Lesson learned: A look at FairPoint’s 10-k report shows that its long term debt went from zero in 2007 (the year before the acquisition) to $2.1 billion at the end of 2008, while net income (profits after interest and tax) went from a profit of $32.8 million in 2007 to a loss of $68.5 million in 2008.  I completely agree with the many bloggers who have already opined that it is hard to understand what the regulators in Maine, New Hampshire and Vermont were thinking would happen when they approved FairPoint’s acquisition of the assets being spun off by Verizon.  Regulators should have considered the advice my friend Cotty, a financial adviser in Toronto gives his clients: you may be able to make the down payment on a fancy new house, just be sure you can also handle the “cost of ownership.”

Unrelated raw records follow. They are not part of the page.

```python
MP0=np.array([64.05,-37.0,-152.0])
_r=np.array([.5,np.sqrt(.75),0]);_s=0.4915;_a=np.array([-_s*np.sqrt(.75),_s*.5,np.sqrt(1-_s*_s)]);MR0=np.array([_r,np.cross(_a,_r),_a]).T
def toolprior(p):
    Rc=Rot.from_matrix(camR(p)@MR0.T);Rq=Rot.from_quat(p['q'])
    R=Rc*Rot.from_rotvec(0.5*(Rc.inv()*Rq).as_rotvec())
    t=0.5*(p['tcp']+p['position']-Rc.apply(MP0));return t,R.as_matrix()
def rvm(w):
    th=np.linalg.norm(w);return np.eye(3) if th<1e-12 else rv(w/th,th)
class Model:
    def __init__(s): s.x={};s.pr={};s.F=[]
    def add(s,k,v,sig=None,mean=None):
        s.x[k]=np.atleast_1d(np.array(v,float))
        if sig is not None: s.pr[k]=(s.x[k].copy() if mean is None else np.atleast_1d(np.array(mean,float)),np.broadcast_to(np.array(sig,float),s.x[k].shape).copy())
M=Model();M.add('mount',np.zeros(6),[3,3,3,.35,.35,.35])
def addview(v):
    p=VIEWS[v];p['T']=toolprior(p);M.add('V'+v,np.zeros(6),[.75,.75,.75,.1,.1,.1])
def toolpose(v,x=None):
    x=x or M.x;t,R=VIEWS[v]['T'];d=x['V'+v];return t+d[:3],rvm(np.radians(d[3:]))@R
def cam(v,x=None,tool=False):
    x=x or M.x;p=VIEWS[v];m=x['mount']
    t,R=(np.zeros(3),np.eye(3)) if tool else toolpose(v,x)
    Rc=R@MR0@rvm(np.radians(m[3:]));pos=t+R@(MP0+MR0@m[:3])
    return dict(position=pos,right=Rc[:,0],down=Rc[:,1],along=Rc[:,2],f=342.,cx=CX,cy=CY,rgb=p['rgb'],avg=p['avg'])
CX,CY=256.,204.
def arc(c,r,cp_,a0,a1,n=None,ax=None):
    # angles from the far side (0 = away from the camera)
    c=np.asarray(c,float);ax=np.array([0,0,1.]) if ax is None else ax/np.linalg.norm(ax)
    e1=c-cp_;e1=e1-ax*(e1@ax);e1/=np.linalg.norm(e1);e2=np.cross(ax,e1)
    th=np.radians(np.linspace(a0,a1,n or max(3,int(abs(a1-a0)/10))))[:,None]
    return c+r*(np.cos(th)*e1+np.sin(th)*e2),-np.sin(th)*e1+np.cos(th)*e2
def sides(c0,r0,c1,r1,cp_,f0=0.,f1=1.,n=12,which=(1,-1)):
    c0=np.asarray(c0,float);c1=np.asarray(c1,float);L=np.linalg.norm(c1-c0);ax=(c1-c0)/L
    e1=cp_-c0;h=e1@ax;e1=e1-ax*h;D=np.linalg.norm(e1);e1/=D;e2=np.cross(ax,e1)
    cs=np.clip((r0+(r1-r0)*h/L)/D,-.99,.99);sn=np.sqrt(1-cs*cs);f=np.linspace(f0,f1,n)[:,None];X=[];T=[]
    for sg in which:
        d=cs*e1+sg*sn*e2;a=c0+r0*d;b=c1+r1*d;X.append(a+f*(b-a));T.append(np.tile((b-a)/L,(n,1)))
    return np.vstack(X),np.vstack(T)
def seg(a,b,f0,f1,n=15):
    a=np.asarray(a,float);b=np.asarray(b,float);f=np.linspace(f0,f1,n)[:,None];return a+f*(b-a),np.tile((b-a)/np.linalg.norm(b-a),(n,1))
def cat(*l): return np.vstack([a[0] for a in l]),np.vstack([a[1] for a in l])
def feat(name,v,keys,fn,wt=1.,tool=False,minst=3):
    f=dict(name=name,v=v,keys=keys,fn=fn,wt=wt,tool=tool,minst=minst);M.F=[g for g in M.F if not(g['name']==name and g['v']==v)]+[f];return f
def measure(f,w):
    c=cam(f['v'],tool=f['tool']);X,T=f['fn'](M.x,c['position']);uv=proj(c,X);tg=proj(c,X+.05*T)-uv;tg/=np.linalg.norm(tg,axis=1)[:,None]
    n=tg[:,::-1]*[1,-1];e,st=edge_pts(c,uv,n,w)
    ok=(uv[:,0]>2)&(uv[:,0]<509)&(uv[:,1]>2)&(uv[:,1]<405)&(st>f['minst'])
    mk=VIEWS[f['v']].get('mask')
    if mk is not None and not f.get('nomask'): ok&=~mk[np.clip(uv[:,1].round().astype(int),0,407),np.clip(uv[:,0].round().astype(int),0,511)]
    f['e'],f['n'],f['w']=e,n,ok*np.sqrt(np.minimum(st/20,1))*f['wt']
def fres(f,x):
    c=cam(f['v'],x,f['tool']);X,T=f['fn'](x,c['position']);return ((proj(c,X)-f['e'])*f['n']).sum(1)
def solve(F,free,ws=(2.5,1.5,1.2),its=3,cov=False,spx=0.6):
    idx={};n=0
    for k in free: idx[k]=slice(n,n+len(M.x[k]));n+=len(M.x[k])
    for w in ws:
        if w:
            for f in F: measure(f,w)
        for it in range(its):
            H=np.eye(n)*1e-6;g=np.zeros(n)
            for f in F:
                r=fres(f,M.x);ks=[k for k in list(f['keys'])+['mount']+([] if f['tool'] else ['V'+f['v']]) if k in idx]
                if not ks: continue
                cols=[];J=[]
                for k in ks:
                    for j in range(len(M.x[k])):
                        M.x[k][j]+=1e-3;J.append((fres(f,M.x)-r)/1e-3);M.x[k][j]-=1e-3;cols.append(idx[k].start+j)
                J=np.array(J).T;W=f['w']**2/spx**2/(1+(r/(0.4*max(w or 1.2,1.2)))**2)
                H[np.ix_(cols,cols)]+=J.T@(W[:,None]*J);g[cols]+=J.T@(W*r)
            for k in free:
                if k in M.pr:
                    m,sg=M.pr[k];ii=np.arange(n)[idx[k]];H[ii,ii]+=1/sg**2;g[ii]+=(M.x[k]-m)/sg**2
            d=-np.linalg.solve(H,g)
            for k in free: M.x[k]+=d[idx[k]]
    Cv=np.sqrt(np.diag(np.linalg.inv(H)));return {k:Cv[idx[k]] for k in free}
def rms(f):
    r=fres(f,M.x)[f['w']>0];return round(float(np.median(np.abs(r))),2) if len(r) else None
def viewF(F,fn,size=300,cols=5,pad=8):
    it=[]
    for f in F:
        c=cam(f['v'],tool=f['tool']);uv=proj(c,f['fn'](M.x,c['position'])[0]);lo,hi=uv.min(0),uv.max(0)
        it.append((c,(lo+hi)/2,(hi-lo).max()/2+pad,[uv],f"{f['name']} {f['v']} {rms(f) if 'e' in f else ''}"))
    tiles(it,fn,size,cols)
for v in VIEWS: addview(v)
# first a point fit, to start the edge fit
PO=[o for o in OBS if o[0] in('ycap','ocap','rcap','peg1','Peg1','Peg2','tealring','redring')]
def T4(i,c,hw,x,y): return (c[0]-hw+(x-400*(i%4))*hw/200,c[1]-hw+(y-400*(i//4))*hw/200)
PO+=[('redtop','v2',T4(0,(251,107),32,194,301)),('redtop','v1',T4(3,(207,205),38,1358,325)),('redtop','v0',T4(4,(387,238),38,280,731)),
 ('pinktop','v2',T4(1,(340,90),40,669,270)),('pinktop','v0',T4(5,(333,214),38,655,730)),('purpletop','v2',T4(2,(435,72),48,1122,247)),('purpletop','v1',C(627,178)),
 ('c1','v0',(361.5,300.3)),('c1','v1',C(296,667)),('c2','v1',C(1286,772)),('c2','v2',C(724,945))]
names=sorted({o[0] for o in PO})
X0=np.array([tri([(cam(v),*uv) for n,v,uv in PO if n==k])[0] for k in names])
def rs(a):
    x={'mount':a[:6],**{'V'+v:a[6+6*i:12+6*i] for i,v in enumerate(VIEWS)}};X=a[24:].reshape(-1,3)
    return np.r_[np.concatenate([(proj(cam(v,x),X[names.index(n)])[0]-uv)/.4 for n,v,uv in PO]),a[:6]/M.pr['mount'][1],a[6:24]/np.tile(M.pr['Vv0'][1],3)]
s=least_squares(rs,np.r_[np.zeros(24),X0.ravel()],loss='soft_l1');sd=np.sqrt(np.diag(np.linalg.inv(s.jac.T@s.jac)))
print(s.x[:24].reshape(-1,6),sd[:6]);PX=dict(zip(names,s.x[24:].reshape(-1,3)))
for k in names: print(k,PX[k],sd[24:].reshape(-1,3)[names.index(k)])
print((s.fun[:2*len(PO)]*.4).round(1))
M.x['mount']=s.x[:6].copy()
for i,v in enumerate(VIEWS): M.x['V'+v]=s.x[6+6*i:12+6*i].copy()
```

Why Businesses go Bankrupt: R. H. Donnelley / Dex Media

R. H. Donnelley filed for bankruptcy in May of 2009 after missing a $55 million interest payment to creditors, but the seeds of its bankruptcy were planted more than five years earlier when Dex Media borrowed $1.5 billion to pay a special dividend to its private equity owners, including Carlyle Group and Welsh, Carson, Anderson & Stowe.   The two Private Equity firms acquired Dex Media from Qwest Communications International in a 2003 LBO for a total purchase price of $7 billion, and were subsequently able to recoup their entire equity investments of $775 million each through a series of special dividends, as reported by the WSJ on Sept. 21, 2005. Dex Media was taken public at $19 a share in early 2005, and R.H. Donnelley acquired Dex Media  in a cash and stock deal later that year, which also involved R. H. Donnelley assuming $5.3 billion in debt, bringing Donnelley to a total of $10.7 billion in debt.

A look at the S-1 statement for Dex Media’s initial public offering shows that the lead underwriters for the January 2005 IPO were Lehman Brothers, Morgan Stanley and Merrill Lynch, and that the company had an 8-to-1 debt equity ratio on 9/30/2004.  The risks section of the S-1 stated that “our substantial indebtedness could adversely impact our financial condition, and impair our ability to operate our business” and went on to say “despite our substantial indebtedness, we may still incur significantly more debt.” 

Lesson Learned:  Dex Media’s underwriters were right on both counts.   R. H. Donnelley’s total debt load, including the debt assumed in the Dex Media acquisition, deprived it of the needed financial cushion in the face of tough competition and adverse economic conditions.